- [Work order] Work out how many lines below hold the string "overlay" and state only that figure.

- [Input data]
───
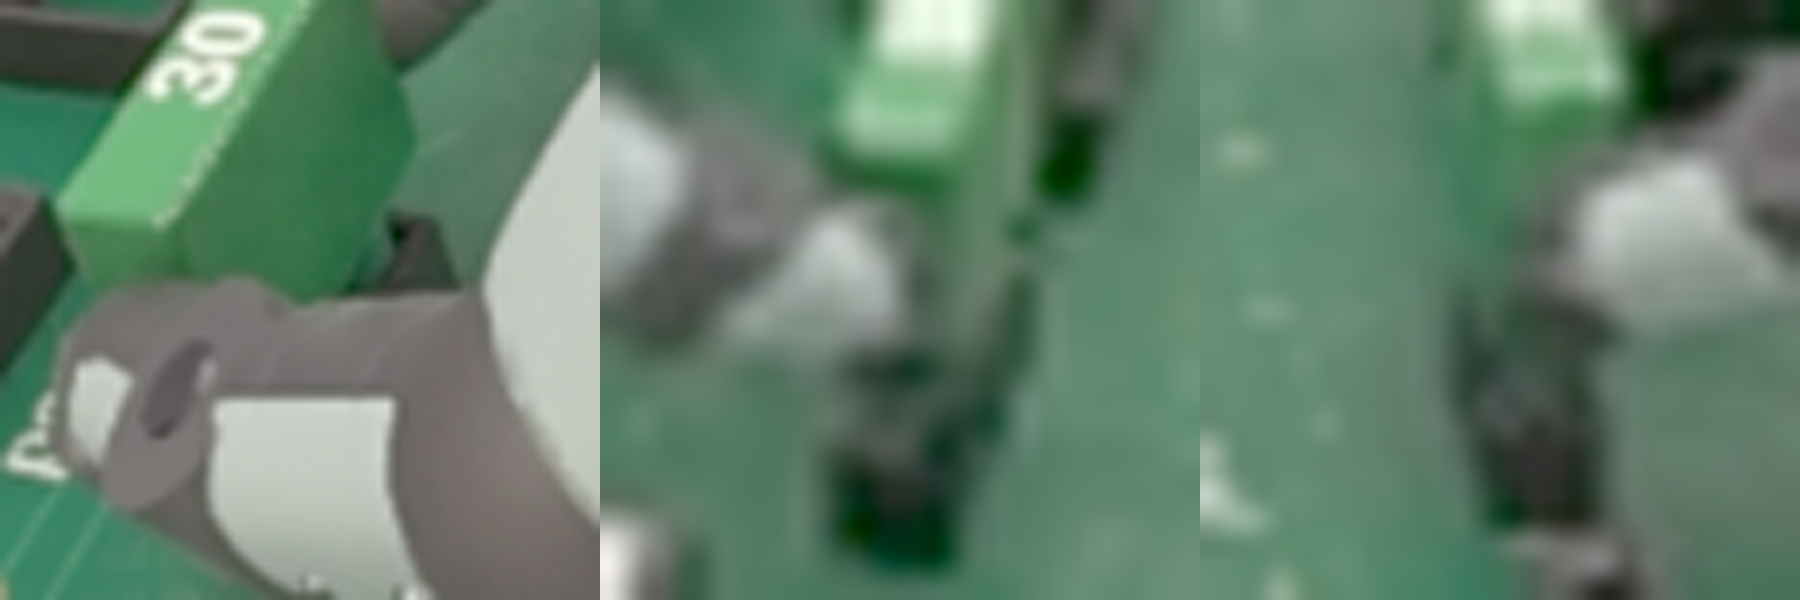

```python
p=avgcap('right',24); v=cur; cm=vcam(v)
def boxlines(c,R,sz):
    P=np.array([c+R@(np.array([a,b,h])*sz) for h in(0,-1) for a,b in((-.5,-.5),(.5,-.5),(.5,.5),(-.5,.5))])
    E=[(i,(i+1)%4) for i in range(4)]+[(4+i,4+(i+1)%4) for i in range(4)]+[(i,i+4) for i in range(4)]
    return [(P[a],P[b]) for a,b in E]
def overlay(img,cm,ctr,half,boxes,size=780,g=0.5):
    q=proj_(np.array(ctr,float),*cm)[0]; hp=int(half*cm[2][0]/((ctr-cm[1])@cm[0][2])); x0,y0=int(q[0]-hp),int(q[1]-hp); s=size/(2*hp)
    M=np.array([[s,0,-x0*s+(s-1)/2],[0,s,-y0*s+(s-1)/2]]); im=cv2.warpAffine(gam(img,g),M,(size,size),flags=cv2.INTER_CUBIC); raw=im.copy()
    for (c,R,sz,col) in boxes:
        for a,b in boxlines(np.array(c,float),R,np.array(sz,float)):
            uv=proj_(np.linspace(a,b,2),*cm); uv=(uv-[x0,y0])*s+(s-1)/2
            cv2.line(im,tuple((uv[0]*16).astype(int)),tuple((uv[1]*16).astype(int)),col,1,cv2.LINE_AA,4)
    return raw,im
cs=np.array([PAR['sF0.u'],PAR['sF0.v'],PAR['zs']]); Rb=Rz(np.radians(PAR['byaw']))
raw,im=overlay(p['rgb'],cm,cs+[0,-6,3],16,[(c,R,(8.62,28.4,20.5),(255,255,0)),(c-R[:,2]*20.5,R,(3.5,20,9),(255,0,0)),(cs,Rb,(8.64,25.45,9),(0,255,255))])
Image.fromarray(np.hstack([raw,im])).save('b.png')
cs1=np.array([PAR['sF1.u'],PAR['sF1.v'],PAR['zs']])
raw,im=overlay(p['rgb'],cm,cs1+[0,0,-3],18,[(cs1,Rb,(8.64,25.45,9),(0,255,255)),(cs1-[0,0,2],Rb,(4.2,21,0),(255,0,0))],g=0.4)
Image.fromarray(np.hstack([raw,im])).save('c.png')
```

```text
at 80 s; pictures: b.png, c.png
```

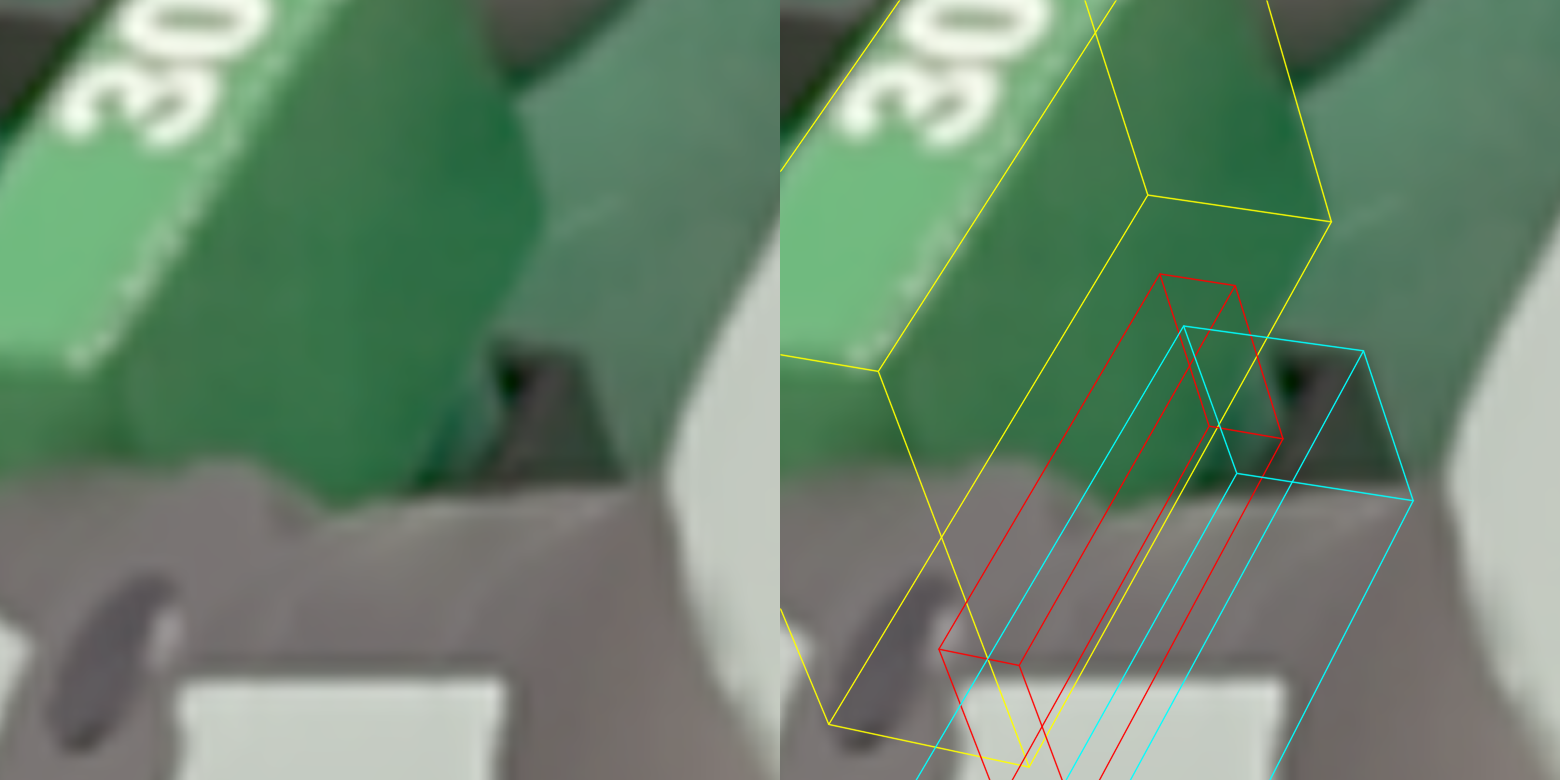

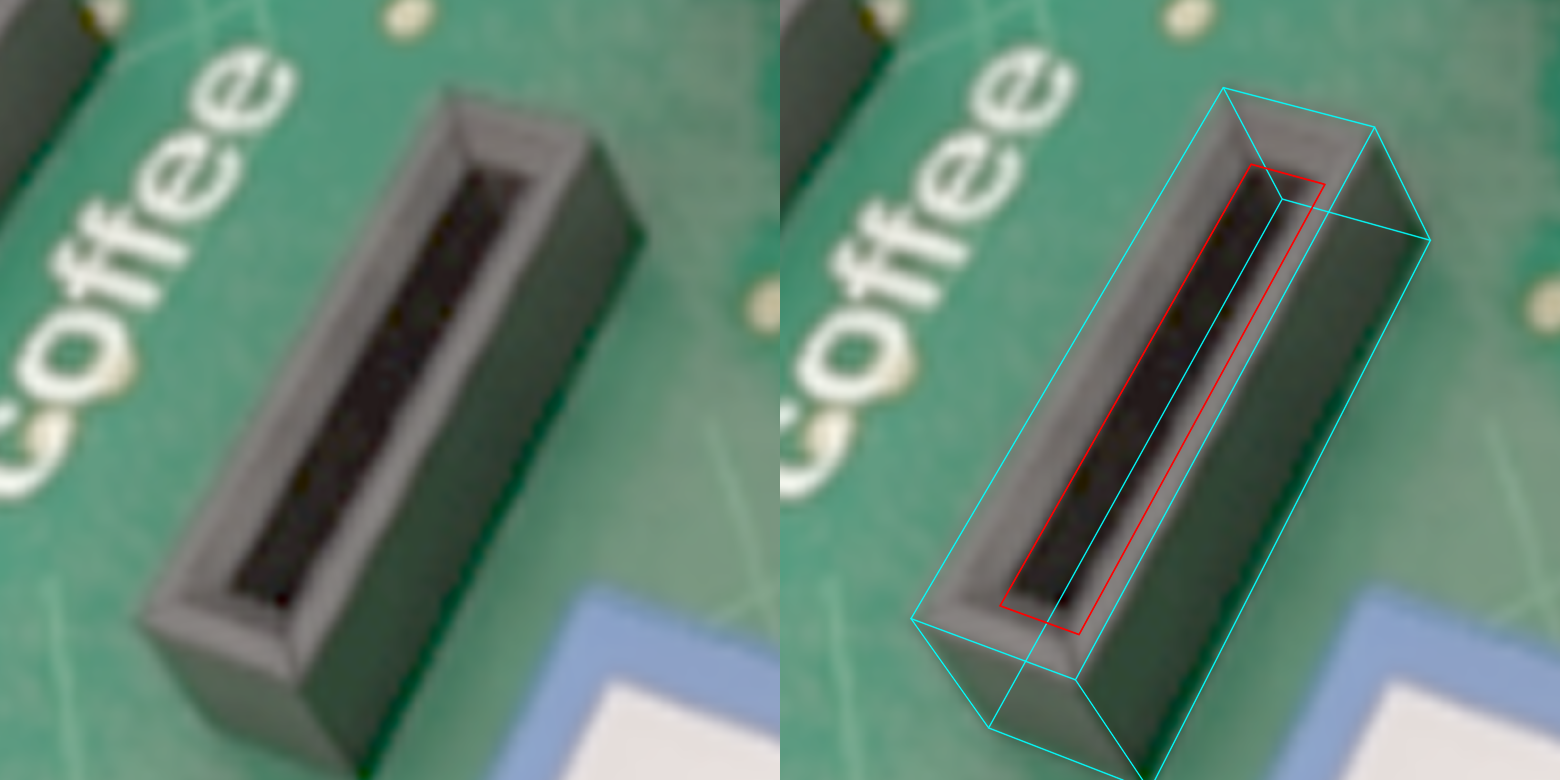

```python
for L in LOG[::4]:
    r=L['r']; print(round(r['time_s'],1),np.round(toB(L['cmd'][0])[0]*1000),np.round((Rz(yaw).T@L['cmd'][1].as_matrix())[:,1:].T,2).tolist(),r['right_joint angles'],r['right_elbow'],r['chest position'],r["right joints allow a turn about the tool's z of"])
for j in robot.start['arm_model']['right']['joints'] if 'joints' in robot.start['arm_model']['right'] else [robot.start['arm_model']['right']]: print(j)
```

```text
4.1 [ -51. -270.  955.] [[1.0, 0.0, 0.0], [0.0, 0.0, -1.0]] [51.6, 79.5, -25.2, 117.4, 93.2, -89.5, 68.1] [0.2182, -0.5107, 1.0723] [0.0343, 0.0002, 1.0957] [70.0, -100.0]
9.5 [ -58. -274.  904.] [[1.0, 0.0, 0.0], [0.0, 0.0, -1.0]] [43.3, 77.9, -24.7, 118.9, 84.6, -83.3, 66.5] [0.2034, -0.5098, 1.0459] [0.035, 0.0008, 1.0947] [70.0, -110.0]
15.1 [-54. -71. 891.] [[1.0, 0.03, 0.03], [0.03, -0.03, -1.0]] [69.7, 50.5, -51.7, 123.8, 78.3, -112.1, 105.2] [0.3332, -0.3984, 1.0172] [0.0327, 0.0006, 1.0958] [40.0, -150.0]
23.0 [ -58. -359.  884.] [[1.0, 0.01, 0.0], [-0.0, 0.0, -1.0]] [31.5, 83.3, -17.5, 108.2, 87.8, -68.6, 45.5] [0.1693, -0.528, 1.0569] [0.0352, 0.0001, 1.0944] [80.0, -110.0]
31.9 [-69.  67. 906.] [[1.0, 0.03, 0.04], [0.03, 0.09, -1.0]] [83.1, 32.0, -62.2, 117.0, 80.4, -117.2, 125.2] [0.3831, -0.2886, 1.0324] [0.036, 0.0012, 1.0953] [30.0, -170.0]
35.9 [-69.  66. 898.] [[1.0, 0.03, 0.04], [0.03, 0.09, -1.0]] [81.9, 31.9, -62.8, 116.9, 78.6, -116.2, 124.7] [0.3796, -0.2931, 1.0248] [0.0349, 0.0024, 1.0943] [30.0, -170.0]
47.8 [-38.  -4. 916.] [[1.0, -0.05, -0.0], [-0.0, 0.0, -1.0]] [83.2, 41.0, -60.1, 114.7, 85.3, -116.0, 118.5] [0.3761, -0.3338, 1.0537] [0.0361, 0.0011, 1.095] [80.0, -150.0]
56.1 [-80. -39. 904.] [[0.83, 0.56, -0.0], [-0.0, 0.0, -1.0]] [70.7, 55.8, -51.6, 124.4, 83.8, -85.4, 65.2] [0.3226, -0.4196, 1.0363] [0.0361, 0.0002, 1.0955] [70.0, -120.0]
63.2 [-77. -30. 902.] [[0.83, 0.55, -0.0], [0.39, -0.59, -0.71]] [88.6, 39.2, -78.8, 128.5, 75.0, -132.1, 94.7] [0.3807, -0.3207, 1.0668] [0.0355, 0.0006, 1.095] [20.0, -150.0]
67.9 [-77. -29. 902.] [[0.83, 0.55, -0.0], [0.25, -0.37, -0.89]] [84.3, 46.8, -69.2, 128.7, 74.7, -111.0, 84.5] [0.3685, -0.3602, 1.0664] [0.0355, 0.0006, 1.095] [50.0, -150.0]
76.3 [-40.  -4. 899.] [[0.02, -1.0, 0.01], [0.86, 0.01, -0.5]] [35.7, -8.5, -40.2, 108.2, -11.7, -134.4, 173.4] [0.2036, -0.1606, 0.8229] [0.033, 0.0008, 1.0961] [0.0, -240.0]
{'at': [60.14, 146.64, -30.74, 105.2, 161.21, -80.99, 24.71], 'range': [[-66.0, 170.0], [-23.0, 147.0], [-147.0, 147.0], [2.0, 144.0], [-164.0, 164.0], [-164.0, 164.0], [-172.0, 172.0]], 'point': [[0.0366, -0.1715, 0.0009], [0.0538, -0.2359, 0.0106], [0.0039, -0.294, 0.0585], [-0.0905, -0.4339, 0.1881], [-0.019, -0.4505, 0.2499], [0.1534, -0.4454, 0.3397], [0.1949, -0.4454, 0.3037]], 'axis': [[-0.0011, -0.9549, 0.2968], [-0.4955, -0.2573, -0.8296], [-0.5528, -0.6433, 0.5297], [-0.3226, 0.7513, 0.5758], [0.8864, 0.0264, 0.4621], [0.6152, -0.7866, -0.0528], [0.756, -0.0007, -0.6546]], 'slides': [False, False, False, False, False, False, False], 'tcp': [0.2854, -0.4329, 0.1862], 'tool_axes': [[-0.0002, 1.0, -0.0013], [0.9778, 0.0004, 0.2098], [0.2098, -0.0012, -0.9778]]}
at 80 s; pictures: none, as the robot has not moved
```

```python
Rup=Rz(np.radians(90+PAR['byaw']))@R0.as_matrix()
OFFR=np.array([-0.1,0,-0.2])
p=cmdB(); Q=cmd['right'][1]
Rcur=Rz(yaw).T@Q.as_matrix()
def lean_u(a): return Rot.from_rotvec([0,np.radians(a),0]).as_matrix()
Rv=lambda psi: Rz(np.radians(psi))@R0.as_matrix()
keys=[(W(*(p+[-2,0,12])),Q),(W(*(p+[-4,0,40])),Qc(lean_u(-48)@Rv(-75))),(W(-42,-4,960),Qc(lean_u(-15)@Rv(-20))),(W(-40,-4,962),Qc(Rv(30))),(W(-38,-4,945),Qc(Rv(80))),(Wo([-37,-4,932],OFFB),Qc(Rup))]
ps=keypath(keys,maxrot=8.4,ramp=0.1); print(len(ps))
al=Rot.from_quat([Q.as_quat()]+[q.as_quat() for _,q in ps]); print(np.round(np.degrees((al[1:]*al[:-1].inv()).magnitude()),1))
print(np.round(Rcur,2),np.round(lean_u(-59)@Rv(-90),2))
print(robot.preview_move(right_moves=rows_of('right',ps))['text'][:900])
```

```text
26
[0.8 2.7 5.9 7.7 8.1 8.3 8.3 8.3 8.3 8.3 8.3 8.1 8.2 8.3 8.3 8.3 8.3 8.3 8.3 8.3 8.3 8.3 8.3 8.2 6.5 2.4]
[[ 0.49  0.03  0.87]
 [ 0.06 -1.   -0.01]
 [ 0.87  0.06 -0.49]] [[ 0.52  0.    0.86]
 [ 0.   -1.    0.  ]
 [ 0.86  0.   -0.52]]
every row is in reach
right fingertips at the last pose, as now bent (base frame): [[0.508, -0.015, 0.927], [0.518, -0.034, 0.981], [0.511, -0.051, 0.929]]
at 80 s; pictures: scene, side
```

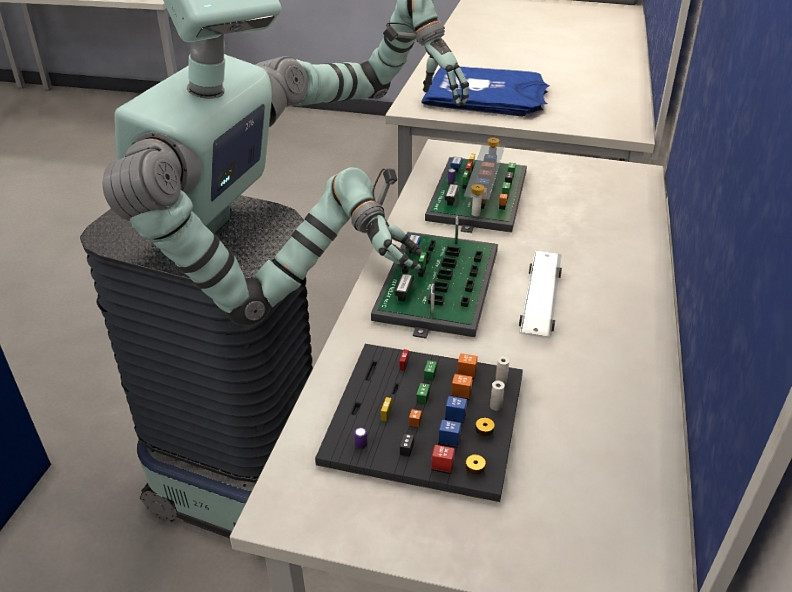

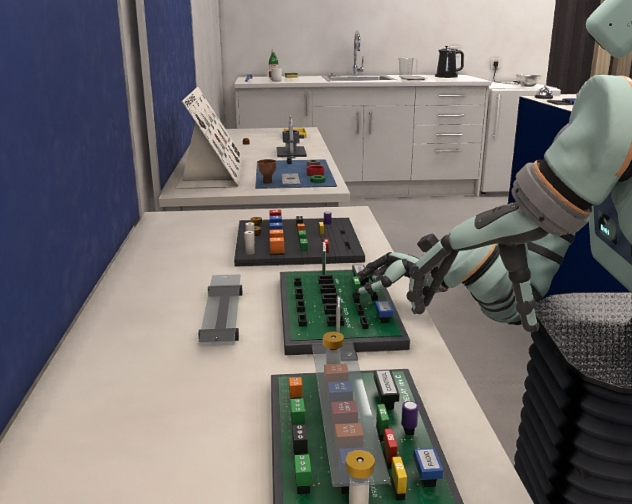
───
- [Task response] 3